Судя по «Мыслям» Паскаля, он был таким очаровательным собеседником, что трудно себе представить, чтобы в обществе тогдашних женщин, не только ученых «жеманниц», не нашлось ни одной, которая пленилась бы его очарованием. Если он еще не любил, то, может быть, по слову св. Августина, «уже любил любовь». «В каждом сердце есть место, ожидающее любви», — признается он в «Речи». «Каждый человек ищет в мире воплощение той красоты, которую он предчувствует».[124] Это значит, по учению Платона, что Бог сотворил души «предустановленными четами» и что любовь земная есть только тень любви небесной. Если так, то имя «Клермонтской Сафо», кажется, менее всего «ученой жеманницы», хотя и влюбленной в геометрию так же, как и в Паскаля-геометра, в жизни его промелькнуло недаром.
«Человек создан для наслаждения»,[125] — говорит Паскаль в «Речи о любовных страстях». «В смерти он исполнил то, для чего был создан», — говорил он в «Утешении» о смерти отца. Стоит лишь сравнить эти слова, с тем чтобы увидеть весь им пройденный путь. «О, как счастлива жизнь, которая начинается любовью к женщине и честолюбием кончается!» Это значит: «похотью плоти» начинается счастливая жизнь, а кончается «гордостью житейскою». Что это — отречение от Христа? «Я от Него ушел и отрекся; я распял Его», — скажет он сам, когда поймет, что сделал.[126] Нет, Паскаль от Христа не отрекся, а только «заснул от печали», как ученики в Гефсиманскую ночь.
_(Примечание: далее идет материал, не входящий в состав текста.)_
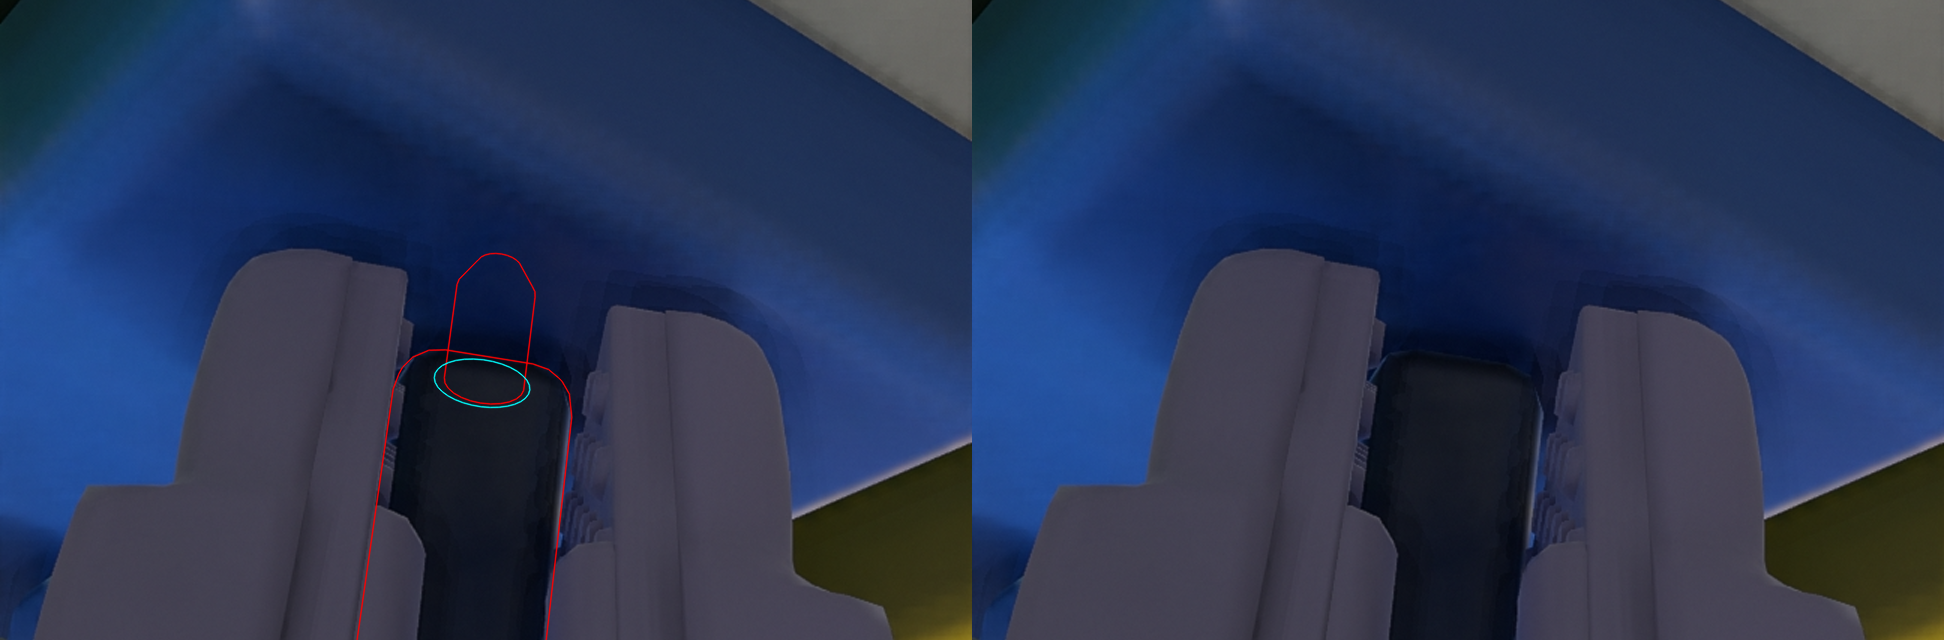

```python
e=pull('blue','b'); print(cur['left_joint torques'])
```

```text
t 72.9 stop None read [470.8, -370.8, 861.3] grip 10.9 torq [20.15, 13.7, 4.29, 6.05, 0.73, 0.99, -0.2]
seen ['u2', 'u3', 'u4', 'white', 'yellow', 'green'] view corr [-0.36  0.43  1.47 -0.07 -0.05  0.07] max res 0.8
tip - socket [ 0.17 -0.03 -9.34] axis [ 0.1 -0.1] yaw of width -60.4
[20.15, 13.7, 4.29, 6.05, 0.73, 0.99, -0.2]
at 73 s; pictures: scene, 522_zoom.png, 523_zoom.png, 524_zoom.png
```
«Видя, как он живет, скорбела она и стенала», — вспоминает Жильберта Перье о Паскале и Жаккелине.[127] «Больше всего в мире он любил Жаккелину», — вспоминает дальше Жильберта Перье.[128] Может быть, только ее одну и любил по-настоящему. Оставшись один по смерти отца, он больше чем надеется — он уверен, — что Жаккелина пощадит его и отложит постриг на несколько лет. Но не пощадила, дня не хотела подождать, и вся ее пощада свелась к тому, что, зная, как ему будет больно, и сама не смея нанести ему удар, просила об этом Жильберту.
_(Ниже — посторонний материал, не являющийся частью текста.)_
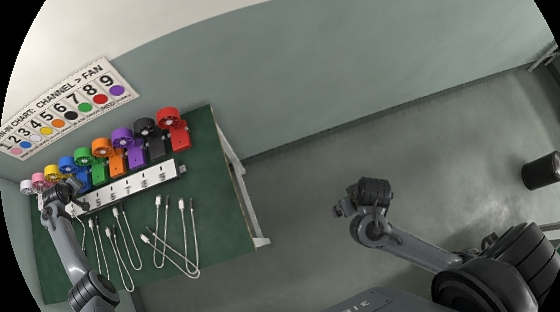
31 декабря 1652 года совершен был раздел имущества по завещанию отца в присутствии нотариуса, а на 4 января назначен был день поступления Жаккелины в монастырь. «3 января, в самый канун ее ухода из дому, она попросила меня сказать что-нибудь брату, чтобы уход ее не слишком его поразил, и я это сделала так осторожно, как только могла… Но он все-таки был поражен и тотчас ушел, не простившись с сестрой, которая в это время была в соседней маленькой комнате, где обыкновенно молилась и откуда вышла ко мне только по уходе брата, потому что боялась, что вид ее будет для него тягостен. Я передала ей те нежные слова, которые он просил ей сказать, и после этого мы все пошли спать. Я была от всей души согласна с тем, что она решила сделать, но важность этого решения так волновала меня, что я и глаз не могла сомкнуть во всю ночь… Утром, около семи часов, видя, что сестра еще не встала, я подумала, что она, должно быть, тоже не спит… когда я вошла к ней в комнату, то увидела, что она спит глубоко. Шум моих шагов ее разбудил, и она меня спросила, который час. Я ей сказала и тоже спросила, хорошо ли она спала и как себя чувствует. „Очень хорошо“, — ответила она, встала, оделась и вышла из спальни, делая все это с таким непостижимым спокойствием, что я не могла надивиться. Мы с нею даже не простились, чтобы не расплакаться, и, когда она проходила мимо меня, чтобы выйти из дому, я от нее отвернулась».[129]